Our students should learn how to read the evidence. Critical appraisal is one of the most important skills we should teach our students and residents. A crucial part of the critical appraisal process is whether the evidence is applicable in a particular setting. In addition to similarities in population and rates of illness, several other factors should be considered, e.g. nurse-to-patient ratio, the availability of other medical personnel and their skills level, the availability of devices, and very importantly the compatibility of the evidence with the society’s cultural beliefs and patient preferences.
This article proposes a simple educational model for the transformation of the medical evidence from a published article into medical practice. It can be easily incorporated into the curriculums of courses designed for such purposes. It consists of three stages. The first stage (Publish stage) focuses on identifying the published research with the caliber to drive practice re-evaluation. Physicians should not revise their practice every time a new study is published. They should only do so in response to the publication of a large well-conducted study with major results or multiple studies with significant results reporting harm of a current practice or benefit of a new practice. General critical appraisal skills judging the quality of the evidence should be applied during this stage. The second stage (READI stage: Read, Adopt, and Distribute) is primarily the preparation of the institution for the implementation of the new practice. This stage consists of reading the literature critically, evaluating its applicability locally, economically, and culturally, and subsequently adopting it if applicable. A working plan should be prepared that includes when the practice should start, the requirements needed for the practice on manpower, skills, and devices, and the first evaluation date. Distribution of the necessary knowledge in the form of lectures, posters, and workshops should then follow. Finally, any staff concerns should be addressed prior to introducing the practice.
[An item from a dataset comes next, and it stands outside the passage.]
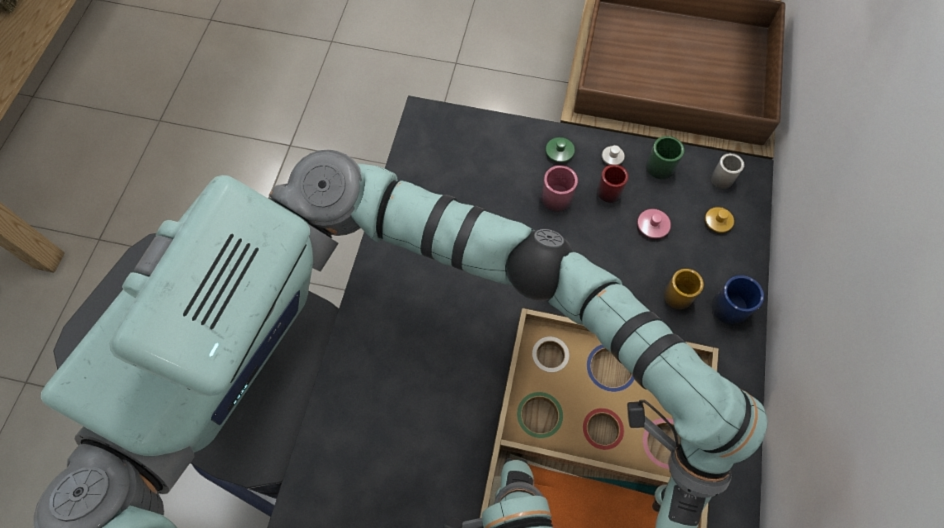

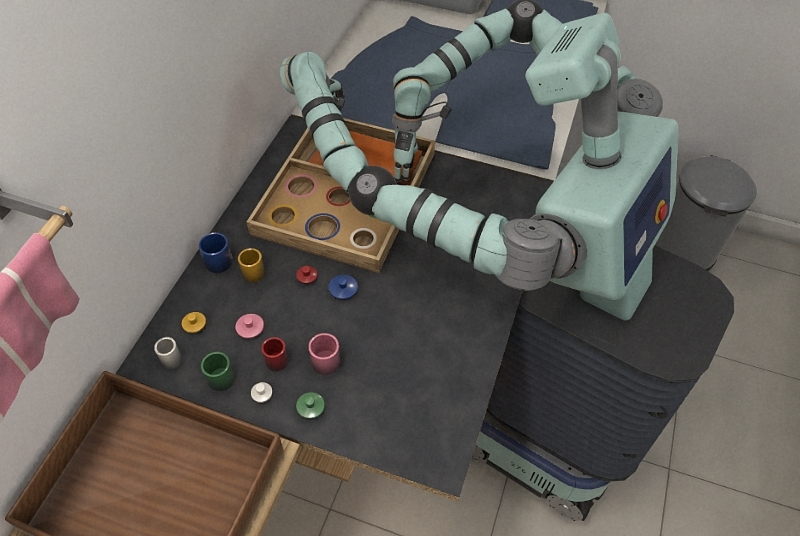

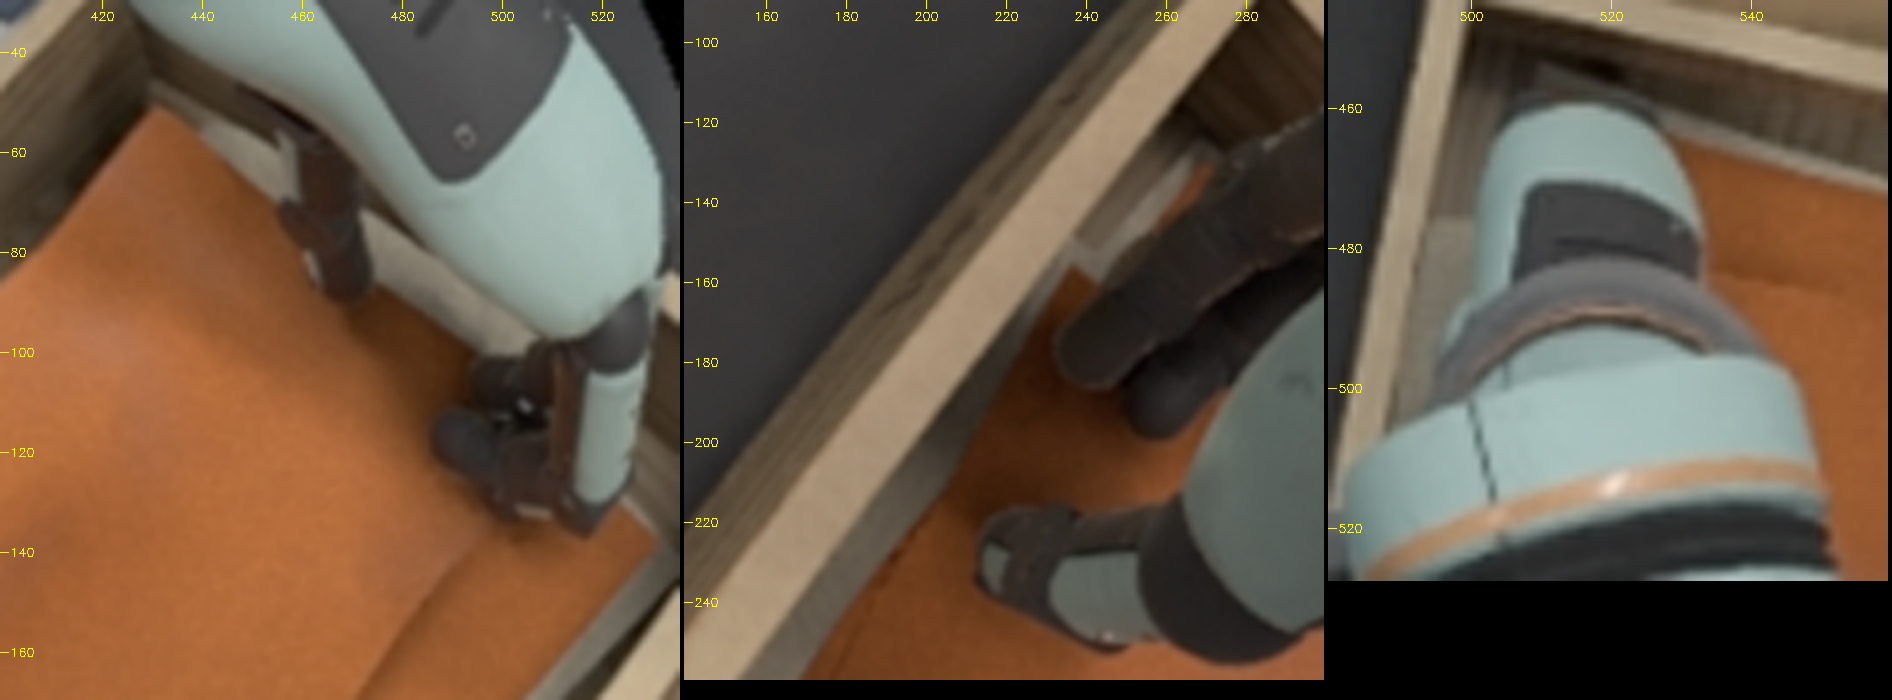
The third stage (Practice stage) is the initiation of the new practice with continuous evaluation. This includes reporting of unexpected mortality, major side effects, and staff confusion. It should also include a structured evaluation after completion of the predetermined period.
Conclusions
Application of the proposed model has the potential to change our medical culture, especially in our region of the world where physicians are perceived as “up-to-date” based on their eagerness for any emerging evidence and their haste to change their practices. It is hoped that some of the wisdom and soul of medicine will be regained through the teaching of the Publish-READI-Practice model.
Acknowledgements
I would like to thank Dr Eyad Altamimi for revising this manuscript.
Conflicts of Interest
The author declares that she has no conflict of interest.